It is always useful to have multi-purpose items on board – drinks bottles that double up as waterproof containers for electronics, a diving knife/bread knife, and so on. Yesterday I found a new use for Bag Balm.
You might remember that I was advised to bring several tins of Bag Balm with me, usually used for to ease chapped cow’s udders, but in this case to help protect my feet from water damage. I’ve been duly rubbing it into my feet every day (although conditions so far have been unusually calm, so my feet have stayed relatively dry).
Yesterday I was getting annoyed by the creaking of my oarlocks, as the metal pin swiveled in the metal cylinder of the outrigger. So I took out the oarlock and generously daubed its pin with Bag Balm. Problem solved – not so much as a squeak since then.
The creaking had been getting loud enough to drown out the audiobook I was listening to – Bleak House, by Charles Dickens. I’d studied this epic tome (over 1000 pages) when I was 16, and in my view it’s one of his best books, with an entertainingly scathing commentary on the legal profession. (I did a law degree, so my cynicism about the profession is not totally uninformed.).

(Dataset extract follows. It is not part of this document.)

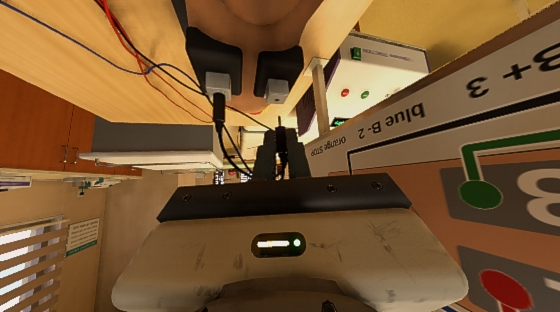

I was also pleased to discover the origin of a phrase that had kept coming back to me when I was on the Atlantic: “Discipline must be maintained”. I’d had no idea where I’d got it from – but there it is in the pages of Bleak House, repeated frequently by a former soldier, Mr Bagnet. It’s a mantra that I’ve been thinking of again over the last few days. With any major undertaking, I find it so much easier to make progress when I get into a regular routine of work. Rowing is no different.
So I’ve fallen naturally back into the routine I used on the Atlantic, of 3 hours on, 1 hour off for logbook update and a meal. Repeat 5 times a day.
In fact, I’d better get back to it now. It’s 10pm but still one more shift to do. Discipline must be maintained!